Gabriela Borges
Memórias da Congada
vídeo
3:45
2020
Memórias da Congada aborda a Congada, uma manifestação da cultura popular brasileira de origem africana, por meio das memórias de Moacir Lopes de Oliveira, meu avô e herdeiro da Congada da cidade de Rio Casca, em Minas Gerais. O vídeo é fruto do resgate das origens familiares e reflete sobre ancestralidade, sincretismo religioso e resistência do povo negro a partir dos relatos do meu avô e de seu desdobramento na minha produção artística.
Congada é um rito milenar africano, que chega ao Brasil com a vinda dos africanos que foram escravizados. O nome Congada tem origem no país africano Congo, e também pode ser chamada de congado ou de congo. Antes de se espalhar pelo Brasil e chegar à Minas Gerais, o historiador e antropólogo Luís da Câmara Cascudo localiza manifestações da Congada por volta do séc. XVII em Pernambuco.
Longe de sua cultura e de sua terra natal, seus praticantes utilizavam a Congada para homenagear seus ancestrais, reis, divindades e anciões. A herança desta manifestação são as festas religiosas praticadas até hoje no Brasil. Trata-se de um desfile teatral, que remete a uma procissão e reúne elementos das tradições tribais do Congo e de Angola, com influências religiosas ibéricas. Desta forma, os senhores de engenho, as autoridades e a igreja aceitavam a solenidade. Os elementos africanos e ibéricos, que compõem este hibridismo cultural das congadas, contribuem para a desmistificação da ideia de que não haveria nada no mundo antes da Europa. Para o sociólogo Stuart Hall, a identidade cultural é sempre híbrida, mas “é justamente por resultar de formações históricas específicas, de histórias e repertórios culturais de enunciação muito singulares, que ela pode constituir um ‘posicionamento’, ao qual podemos chamar provisoriamente de identidade” (HALL, 2002, pp. 432-433). A congada enquanto manifestação cultural ancestral é uma tradição da cultura negra brasileira e, apesar do hibridismo, apresenta uma identidade própria. É de cunho religioso e racial e é uma resistência do povo negro.
A Congada é a ação guardiã do reinado e nela, a cada ano, é escolhido um novo rei. Ela é responsável por coroar o novo rei e conduzir a família real à missa solene. Costuma ter, como padroeiros, Nossa senhora do Rosário dos homens pretos, Santa Efigênia ou são Benedito.
Na Congada de Rio Casca, se canta e dança para Nossa Senhora do Rosário dos Homens Pretos e para Chico Rei. A Congada possui como painel de fundo o agradecimento à proteção e às bênçãos dadas a todo povo africano escravizado no Brasil. Também faz um tributo a Chico Rei, o líder negro Ganga Zumba Galanga, pela sua coragem, bravura e pelo modo inteligente de conduzir seu povo.
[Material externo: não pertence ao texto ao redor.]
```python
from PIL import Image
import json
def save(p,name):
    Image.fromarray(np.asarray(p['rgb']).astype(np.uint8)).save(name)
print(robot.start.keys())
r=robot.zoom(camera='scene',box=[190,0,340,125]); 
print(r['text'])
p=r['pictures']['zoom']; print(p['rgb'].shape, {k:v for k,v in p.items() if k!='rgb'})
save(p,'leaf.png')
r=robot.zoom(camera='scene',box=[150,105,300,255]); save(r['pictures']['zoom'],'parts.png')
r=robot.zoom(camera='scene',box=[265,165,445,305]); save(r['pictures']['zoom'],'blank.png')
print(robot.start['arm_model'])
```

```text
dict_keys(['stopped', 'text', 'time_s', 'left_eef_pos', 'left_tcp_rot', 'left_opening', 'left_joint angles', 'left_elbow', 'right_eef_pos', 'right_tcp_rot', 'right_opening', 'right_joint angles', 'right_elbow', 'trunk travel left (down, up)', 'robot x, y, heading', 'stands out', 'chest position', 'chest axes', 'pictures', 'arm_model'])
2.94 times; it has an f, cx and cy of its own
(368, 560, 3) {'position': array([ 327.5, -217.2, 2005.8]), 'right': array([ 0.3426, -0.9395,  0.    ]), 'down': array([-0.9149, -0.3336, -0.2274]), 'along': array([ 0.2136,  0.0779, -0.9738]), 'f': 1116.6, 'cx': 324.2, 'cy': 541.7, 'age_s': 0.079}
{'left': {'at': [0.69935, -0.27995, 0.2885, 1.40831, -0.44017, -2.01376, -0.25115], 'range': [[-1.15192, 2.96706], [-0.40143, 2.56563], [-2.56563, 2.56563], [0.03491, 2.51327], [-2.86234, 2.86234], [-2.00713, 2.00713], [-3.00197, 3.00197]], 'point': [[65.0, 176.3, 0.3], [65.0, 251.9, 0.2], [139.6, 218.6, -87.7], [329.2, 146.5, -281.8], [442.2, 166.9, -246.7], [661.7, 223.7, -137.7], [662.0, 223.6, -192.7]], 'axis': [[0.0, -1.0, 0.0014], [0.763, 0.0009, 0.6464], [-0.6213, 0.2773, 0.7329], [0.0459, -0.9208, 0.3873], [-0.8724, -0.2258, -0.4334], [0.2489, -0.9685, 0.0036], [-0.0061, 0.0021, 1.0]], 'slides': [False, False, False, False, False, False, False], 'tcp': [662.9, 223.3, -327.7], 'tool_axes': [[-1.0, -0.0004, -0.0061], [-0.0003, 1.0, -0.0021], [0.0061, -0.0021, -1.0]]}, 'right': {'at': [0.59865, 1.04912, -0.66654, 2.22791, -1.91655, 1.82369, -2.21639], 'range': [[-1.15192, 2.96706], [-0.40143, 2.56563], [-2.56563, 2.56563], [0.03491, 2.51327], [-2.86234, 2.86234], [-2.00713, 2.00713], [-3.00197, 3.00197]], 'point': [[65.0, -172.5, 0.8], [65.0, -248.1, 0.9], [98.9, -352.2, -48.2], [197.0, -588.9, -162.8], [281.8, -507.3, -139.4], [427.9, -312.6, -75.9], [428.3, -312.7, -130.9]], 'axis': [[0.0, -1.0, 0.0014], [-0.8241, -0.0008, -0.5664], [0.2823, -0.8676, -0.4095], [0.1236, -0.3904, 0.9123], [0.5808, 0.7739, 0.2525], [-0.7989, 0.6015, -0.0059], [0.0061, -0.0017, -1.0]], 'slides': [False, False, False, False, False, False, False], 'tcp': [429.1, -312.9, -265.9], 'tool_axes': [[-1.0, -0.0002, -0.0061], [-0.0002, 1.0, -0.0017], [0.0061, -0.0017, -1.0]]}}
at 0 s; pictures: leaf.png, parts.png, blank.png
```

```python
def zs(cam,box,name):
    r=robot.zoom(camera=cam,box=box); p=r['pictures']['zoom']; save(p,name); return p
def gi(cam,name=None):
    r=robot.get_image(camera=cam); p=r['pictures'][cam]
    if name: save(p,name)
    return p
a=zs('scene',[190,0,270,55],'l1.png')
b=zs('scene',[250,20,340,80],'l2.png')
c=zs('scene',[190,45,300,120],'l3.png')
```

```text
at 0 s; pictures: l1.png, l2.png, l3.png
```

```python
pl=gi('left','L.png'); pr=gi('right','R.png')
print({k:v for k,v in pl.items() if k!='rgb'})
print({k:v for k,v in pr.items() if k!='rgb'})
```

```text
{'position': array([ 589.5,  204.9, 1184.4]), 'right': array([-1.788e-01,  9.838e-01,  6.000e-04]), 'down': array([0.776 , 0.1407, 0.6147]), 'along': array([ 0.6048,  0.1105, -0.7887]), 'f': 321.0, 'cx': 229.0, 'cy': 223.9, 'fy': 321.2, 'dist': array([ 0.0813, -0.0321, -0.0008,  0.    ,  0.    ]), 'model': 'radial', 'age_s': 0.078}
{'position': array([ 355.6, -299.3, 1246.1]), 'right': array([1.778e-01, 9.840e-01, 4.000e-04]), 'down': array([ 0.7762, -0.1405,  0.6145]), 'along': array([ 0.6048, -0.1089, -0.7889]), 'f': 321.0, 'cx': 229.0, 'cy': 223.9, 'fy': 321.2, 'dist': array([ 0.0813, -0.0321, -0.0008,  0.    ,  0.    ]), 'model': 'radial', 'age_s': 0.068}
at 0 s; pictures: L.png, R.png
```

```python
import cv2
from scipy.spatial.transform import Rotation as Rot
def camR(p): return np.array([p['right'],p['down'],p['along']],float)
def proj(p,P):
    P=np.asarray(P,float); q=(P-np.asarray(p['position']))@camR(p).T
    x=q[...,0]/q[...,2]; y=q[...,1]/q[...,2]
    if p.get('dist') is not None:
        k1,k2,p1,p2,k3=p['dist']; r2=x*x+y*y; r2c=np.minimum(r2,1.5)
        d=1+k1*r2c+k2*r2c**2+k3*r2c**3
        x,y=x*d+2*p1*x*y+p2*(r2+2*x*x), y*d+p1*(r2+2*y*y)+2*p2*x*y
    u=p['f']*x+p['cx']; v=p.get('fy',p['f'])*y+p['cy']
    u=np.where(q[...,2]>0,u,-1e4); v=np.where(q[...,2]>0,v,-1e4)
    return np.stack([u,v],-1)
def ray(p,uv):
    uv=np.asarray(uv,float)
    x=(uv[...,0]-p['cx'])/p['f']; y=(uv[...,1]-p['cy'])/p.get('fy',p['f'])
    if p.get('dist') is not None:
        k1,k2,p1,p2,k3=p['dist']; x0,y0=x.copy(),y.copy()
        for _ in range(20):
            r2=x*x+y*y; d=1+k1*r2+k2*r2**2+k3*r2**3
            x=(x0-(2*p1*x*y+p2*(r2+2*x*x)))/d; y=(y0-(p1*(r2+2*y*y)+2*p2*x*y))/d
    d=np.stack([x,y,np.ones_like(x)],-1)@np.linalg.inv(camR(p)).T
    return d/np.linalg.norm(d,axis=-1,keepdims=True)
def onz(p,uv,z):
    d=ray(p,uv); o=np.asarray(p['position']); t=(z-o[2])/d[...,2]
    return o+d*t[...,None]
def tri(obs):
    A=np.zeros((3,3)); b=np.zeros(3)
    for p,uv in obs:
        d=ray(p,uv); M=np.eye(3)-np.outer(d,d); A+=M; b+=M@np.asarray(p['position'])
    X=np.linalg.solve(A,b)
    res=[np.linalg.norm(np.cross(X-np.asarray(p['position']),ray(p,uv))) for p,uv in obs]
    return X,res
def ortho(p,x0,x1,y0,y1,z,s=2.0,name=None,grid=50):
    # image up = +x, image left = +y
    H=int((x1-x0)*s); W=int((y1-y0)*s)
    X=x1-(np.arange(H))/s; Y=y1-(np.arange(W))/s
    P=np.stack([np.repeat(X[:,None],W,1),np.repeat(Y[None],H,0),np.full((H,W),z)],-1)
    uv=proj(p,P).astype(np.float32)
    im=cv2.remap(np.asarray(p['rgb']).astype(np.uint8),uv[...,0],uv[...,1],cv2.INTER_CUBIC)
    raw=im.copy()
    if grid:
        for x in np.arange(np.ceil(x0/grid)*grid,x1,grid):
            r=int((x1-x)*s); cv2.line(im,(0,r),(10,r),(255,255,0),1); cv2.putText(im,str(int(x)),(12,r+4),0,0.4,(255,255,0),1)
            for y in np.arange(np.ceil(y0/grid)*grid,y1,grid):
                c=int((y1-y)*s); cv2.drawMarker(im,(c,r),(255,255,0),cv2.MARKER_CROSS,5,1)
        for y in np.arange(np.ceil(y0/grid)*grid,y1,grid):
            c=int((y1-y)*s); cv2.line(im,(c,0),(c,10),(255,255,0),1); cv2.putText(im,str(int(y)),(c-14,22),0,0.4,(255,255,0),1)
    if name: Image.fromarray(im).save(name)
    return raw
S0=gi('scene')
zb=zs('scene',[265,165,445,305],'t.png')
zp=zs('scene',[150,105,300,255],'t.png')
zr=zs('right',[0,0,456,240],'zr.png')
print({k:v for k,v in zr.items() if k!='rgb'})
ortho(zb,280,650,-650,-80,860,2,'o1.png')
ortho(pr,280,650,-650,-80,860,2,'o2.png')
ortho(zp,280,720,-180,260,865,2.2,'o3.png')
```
Em 2014, meu avô entrou no site da prefeitura de Rio Casca e não encontrou nada sobre a congada de Calixto, meu tataravô, o que o motivou a escrever para que a história de seu avô estivesse nas informações da prefeitura. Essa história tão bonita me deixou com vontade de ajudar meu avô: comecei a pesquisar e escolhi a Congada como tema da minha monografia de Bacharelado em Artes Visuais. Para Grada Kilomba, escrever é uma forma de materializar a voz: desse modo a pessoa deixa de ser objeto e se torna sujeito, pois a escrita se torna um ato político e de descolonização. Quem escreve passa a ter o poder de contar sua versão dos fatos, com suas próprias palavras. Ela diz: “eu me torno a oposição absoluta do que o projeto colonial predeterminou”. (KILOMBA, 2019, p. 28)
Crescemos lendo e ouvindo a versão eurocêntrica dos colonizadores acerca da nossa história. Mas e as histórias que não são contadas nos livros? As histórias faladas, passadas de geração em geração, contemplam a outra versão, a versão de um povo que, muito além de ter sido escravizado, também é descendente de rainhas e de reis. Portanto, quando seus avós contarem algo, passe adiante, escreva, grave, não deixe suas vozes serem esquecidas: permita que cada um deles continue presente, entre nós, por meio dessas histórias.